Introduction: Patients with locally advanced, triple-negative breast cancer (TNBC) typically receive neoadjuvant therapy (NAT) to downstage the tumor and to improve the outcome of subsequent breast conservation surgery. There are currently no methods to accurately predict how a TNBC patient will respond to NAT before surgery. In this work, we applied a digital twin framework to address this unmet clinical need, by integrating quantitative magnetic resonance imaging (MRI) data with mechanism-based mathematical modeling.

Methods: Multiparametric MRI was acquired in patients (N = 50) before, after 2 and 4 cycles of Adriamycin/Cyclophosphamide (A/C), and again after 12 cycles of Paclitaxel as part of the ARTEMIS (NCT02276433) trial. Within each imaging session, dynamic contrast-enhanced (DCE) MRI, diffusion-weighted imaging (DWI), and a pre-contrast T1-map were acquired. The images were processed by a pipeline consisting of motion correction, multiparametric image alignment, inter-visit image registration to align the tumor and surrounding breast tissue, tissue segmentation, and estimation of tumor cellularity from DWI. A mechanism-based mathematical model, a reaction-diffusion equation, is used to characterize the mobility of tumor cells via diffusion damped by mechanical tissue properties, tumor proliferation via logistic growth, and treatment-induced cell death via the delivery and decay of therapies. For each patient, pre-treatment images were used for model initialization. The model calibration and prediction were implemented with two strategies: 1) using images acquired during the A/C for calibration and predicting up to the end of A/C, and 2) using images acquired during and after the A/C for calibration and predicting up to the end of NAT. For strategy 1), we evaluated the model by comparing its predicted tumor volume and total tumor cellularity to the imaging measurements at the end of A/C. For strategy 2), we evaluated the model by comparing its predicted final response to the post-surgical pathological findings.

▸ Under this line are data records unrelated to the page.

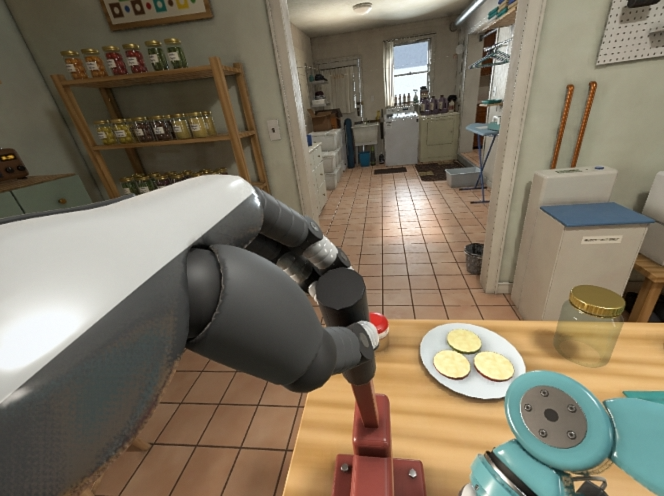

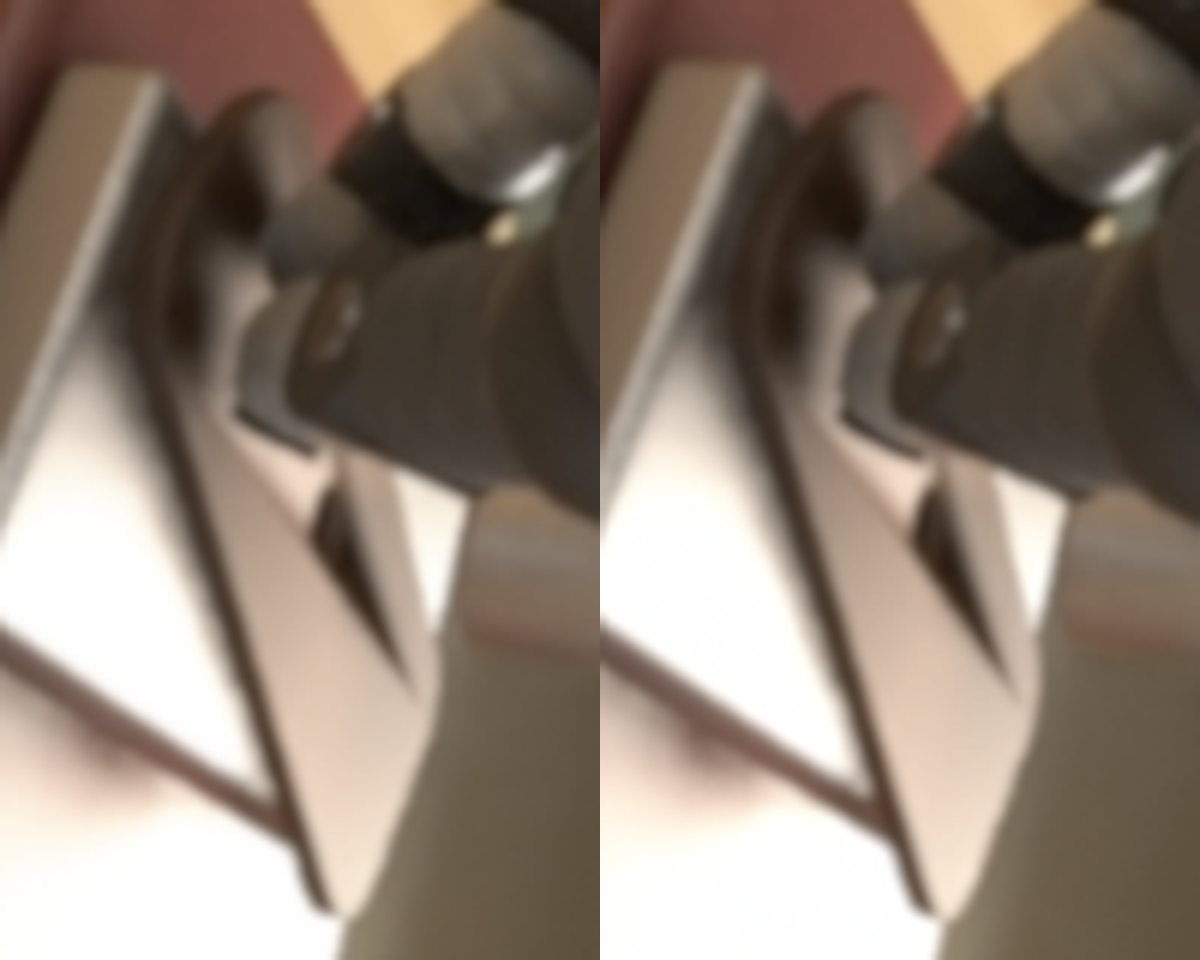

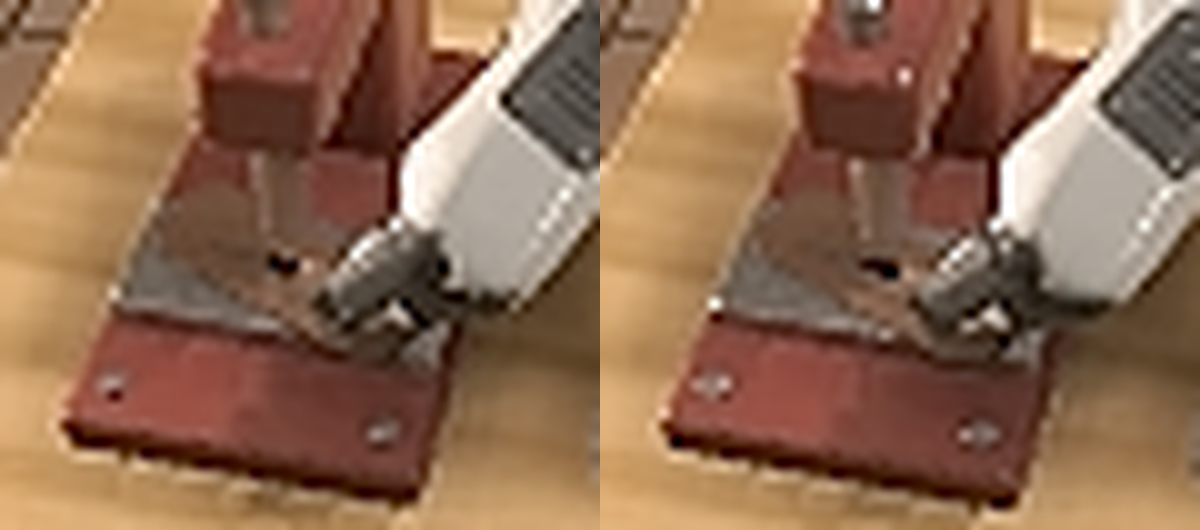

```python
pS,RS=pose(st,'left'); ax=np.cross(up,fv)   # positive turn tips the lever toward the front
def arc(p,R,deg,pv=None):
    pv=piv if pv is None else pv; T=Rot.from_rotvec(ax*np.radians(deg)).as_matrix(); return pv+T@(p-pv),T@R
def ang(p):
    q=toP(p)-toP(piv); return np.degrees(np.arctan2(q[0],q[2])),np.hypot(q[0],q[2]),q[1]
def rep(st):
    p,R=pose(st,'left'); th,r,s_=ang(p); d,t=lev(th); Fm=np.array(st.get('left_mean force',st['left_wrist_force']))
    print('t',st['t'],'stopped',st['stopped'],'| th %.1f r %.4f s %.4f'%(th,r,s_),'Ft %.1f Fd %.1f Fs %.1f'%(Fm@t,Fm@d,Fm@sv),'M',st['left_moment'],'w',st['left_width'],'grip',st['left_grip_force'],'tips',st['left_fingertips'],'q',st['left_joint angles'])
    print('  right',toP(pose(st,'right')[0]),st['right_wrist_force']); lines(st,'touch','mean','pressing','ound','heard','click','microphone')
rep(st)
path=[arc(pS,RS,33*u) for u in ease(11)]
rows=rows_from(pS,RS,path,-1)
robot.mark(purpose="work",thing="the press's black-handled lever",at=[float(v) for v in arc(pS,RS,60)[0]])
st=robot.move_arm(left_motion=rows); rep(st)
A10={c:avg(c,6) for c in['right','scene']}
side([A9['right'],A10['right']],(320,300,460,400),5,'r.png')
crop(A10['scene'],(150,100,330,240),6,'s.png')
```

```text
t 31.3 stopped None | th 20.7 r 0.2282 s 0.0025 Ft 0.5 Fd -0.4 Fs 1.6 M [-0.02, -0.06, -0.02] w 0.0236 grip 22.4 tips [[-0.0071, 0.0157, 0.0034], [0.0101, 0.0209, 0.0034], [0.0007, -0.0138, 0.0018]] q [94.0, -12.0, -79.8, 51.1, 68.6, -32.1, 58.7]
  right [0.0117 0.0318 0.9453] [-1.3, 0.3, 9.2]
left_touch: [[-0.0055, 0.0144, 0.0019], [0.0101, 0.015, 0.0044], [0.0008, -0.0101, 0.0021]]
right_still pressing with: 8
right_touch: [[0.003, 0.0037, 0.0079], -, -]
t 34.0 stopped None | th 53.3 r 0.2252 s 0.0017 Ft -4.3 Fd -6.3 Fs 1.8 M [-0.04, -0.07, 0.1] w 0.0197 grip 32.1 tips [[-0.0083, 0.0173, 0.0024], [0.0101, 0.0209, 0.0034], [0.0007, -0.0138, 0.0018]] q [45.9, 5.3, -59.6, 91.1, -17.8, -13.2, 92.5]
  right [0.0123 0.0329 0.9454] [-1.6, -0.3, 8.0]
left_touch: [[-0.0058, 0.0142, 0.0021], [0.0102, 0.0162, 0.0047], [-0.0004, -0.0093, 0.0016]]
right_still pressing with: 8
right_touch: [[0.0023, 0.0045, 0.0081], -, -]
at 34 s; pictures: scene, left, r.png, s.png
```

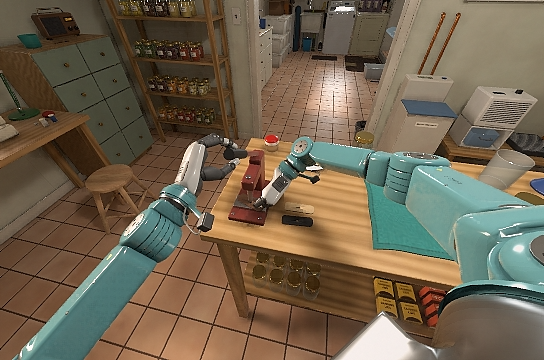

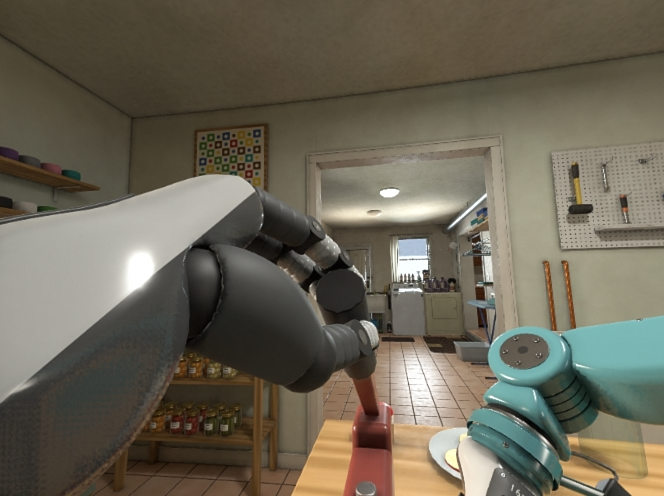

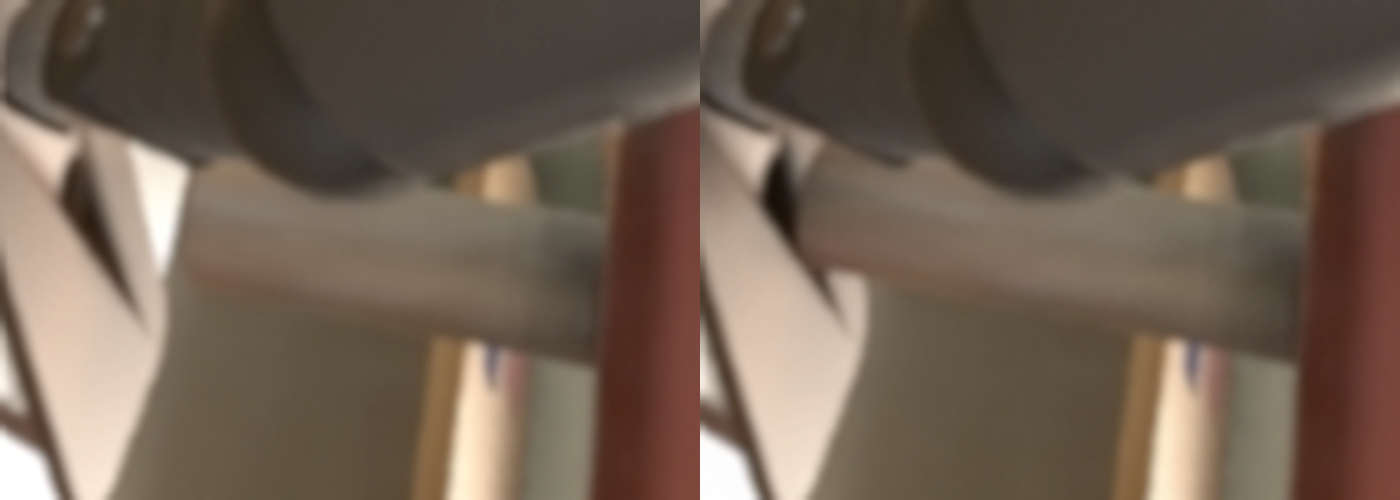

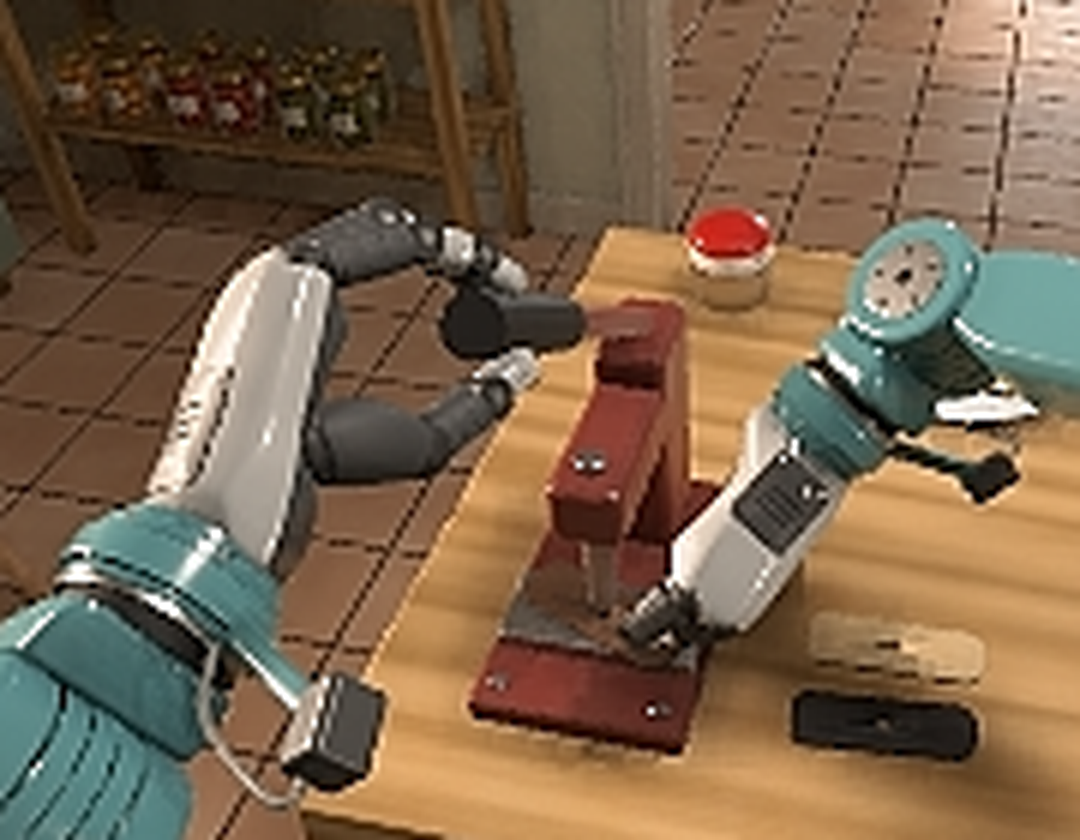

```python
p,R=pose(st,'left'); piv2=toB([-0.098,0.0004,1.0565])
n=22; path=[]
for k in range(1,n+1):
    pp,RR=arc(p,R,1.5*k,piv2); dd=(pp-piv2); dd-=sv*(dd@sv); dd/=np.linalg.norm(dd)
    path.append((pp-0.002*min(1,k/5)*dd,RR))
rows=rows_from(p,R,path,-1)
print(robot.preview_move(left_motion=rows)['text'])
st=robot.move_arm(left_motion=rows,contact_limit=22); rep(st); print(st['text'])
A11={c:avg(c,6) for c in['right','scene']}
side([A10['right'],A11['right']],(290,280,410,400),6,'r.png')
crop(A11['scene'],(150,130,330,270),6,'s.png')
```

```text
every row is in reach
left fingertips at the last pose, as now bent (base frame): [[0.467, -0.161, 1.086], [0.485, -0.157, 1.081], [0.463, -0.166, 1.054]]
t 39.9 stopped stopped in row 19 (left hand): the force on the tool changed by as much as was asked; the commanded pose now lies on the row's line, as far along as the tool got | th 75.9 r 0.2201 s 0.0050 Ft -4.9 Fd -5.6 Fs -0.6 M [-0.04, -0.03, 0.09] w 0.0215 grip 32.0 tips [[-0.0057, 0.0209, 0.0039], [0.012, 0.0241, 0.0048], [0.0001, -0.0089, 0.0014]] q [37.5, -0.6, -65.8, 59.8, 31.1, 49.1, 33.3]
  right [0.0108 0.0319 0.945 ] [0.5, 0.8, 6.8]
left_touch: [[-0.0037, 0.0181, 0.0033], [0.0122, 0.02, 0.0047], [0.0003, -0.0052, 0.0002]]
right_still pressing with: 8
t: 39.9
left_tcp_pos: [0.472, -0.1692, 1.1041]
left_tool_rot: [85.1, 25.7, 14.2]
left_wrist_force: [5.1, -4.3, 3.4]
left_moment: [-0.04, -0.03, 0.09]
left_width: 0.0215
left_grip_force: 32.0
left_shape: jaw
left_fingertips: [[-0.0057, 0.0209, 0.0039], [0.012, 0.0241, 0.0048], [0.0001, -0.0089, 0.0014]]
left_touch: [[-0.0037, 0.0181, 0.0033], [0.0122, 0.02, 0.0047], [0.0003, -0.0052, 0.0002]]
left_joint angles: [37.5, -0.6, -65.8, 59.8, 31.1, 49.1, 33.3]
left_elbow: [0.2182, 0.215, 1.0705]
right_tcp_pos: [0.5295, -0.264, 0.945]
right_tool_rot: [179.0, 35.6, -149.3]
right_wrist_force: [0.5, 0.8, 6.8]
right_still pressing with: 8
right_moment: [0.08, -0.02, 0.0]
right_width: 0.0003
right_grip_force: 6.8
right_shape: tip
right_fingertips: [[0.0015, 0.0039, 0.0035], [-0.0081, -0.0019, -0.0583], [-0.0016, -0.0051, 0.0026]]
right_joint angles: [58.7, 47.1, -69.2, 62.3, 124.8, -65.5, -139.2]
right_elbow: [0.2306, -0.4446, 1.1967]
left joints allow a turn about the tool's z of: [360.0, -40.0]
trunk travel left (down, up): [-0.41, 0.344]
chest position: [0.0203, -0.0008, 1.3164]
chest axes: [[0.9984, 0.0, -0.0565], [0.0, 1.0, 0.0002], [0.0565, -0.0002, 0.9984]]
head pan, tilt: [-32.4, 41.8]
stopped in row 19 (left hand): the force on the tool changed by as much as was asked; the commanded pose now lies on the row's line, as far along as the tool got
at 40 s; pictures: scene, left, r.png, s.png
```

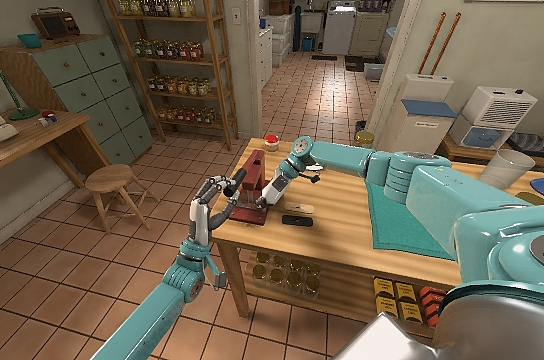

Results: For strategy 1), our framework predicted the change of tumor volume and total tumor cellularity with Pearson correlation coefficients of 0.91 and 0.89, respectively. Regarding strategy 2), our framework achieved an area under the receiver operator characteristic curve of 0.88 for distinguishing pCR from non-pCR. As a comparison, imaging measurement of tumor volume at the end of A/C achieved an AUC of 0.79.

Conclusion: Our approach successfully captures the patient-specific dynamics of TNBC response to NAT and provides an improved prediction of final response, which demonstrates the potential of a digital twin framework to be a powerful tool for predicting response to NAT. Once validated, the method will provide a unique opportunity for optimizing treatment plans on a patient-specific basis.

Citation Format: Chengyue Wu, Angela M. Jarrett, Zijian Zhou, Nabil Elshafeey, Beatriz E. Adrada, Rosalind P. Candelaria, Rania Mohamed, Medine Boge, Lei Huo, Jason White, Debu Tripathy, Vicente Valero, Jennifer Litton, Clinton Yam, Jong Bum Son, Jingfei Ma, Gaiane M. Rauch, Thomas E. Yankeelov. Forecasting treatment response to neoadjuvant therapy in triple-negative breast cancer via an image-guided digital twin [abstract]. In: Proceedings of the American Association for Cancer Research Annual Meeting 2022; 2022 Apr 8-13. Philadelphia (PA): AACR; Cancer Res 2022;82(12_Suppl):Abstract nr 2736.